"Community" Advanced Dungeons & Dragons (TV Episode 2011) Poster

Chevy Chase: Pierce Hawthorne

Photos 

Quotes 

  • [Pierce forces his way into the game] 

    Abed Nadir : As the goblins retreat, you notice a naked sixty-seven year old man with no weapons lying in the grass shivering. His name is...

    Pierce Hawthorne : Pierce Hawthorne and I'm sixty-six, dick.

    Abed Nadir : In about thirteen turns, he will die of exposure. Jeff?

    Jeff Winger : I wait fourteen turns.

  • Pierce Hawthorne : I don't like being excluded, Jeff! Do you?

    Jeff Winger : Yes!

  • Jeff Winger : Fine, Pierce, you win. Just kill us and end this.

    Pierce Hawthorne : Oh, no. Killing's too good for you.
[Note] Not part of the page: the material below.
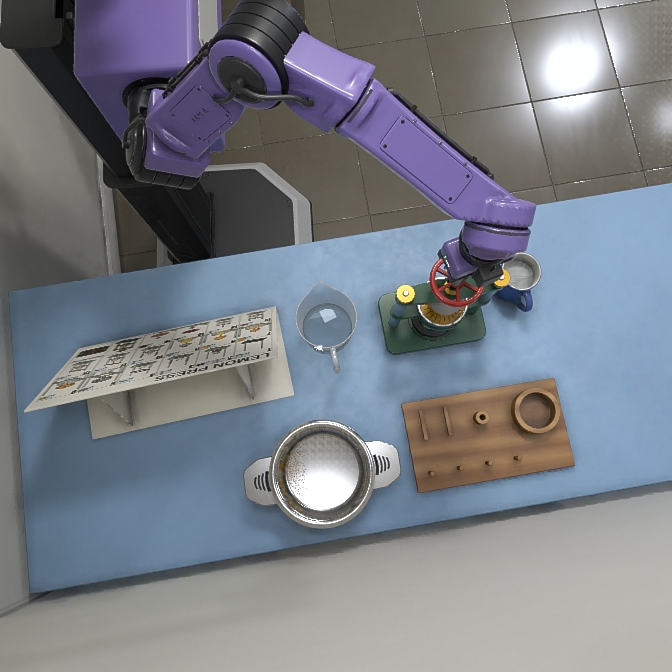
Cast shape change on Duquesne.

    [Annie gasps] 

    Abed Nadir : What shape do you choose for him?

    Pierce Hawthorne : Fat.

    [drawn out] 

    Shirley Bennett : Pierce, stop it!

    Jeff Winger : [angrily]  Pierce!

    Abed Nadir : Abed: Duquesne starts gaining weight. How much?

    Pierce Hawthorne : Make him as fat as Fat Neil.
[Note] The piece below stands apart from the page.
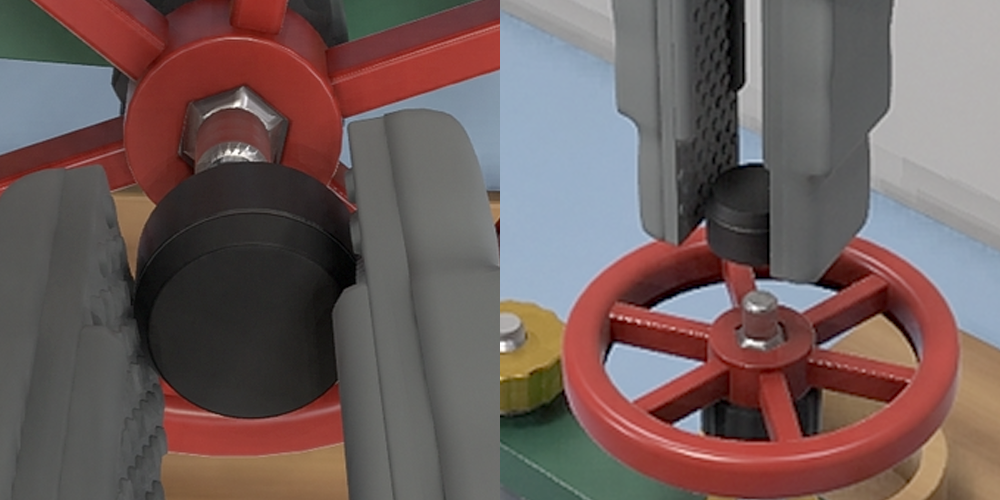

    Jeff Winger : [threatening]  Pierce!

    Pierce Hawthorne : Oh, right, cry. Let it out. Baste your chubby cheeks in tears of gravy. You weren't crying when you were stealing my friends.
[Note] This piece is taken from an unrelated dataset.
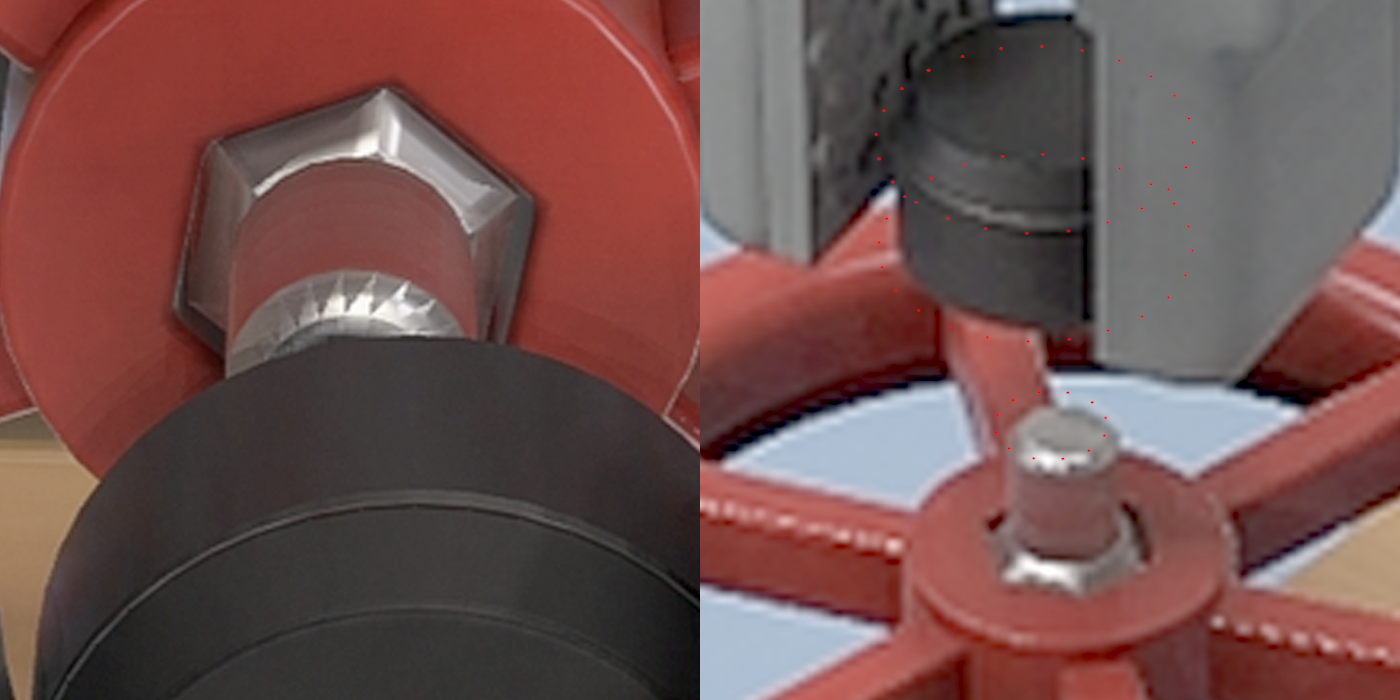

    Neil : They asked me to come here.

    Pierce Hawthorne : You know why, right? I've got some fat news for you, Fat Neil. Don't you know why Jeff Winger, of all people, led the charge on the Fat Neil feel-good committee?

    Jeff Winger : [emphatically]  Way over the line, Pierce.

    Pierce Hawthorne : I'll tell you why, because I was there.

    Jeff Winger : [flashback]  Oh, they're down there by Fat Neil.

    Pierce Hawthorne : That's right, Neil. Your new best friend, Jeff Winger, coined the name Fat Neil.

    Shirley Bennett : [scolding]  Jeffrey!

    Jeff Winger : Neil, look, before you respond, I can make it up to you. I'll find a fatter Neil.

    Troy Barnes : [weakly]  Huzzah.

    Neil : You made up Fat Neil?

    Jeff Winger : Someone asked where the restrooms were. You were standing by them, but you were also standing kind of near, uh, other Neil.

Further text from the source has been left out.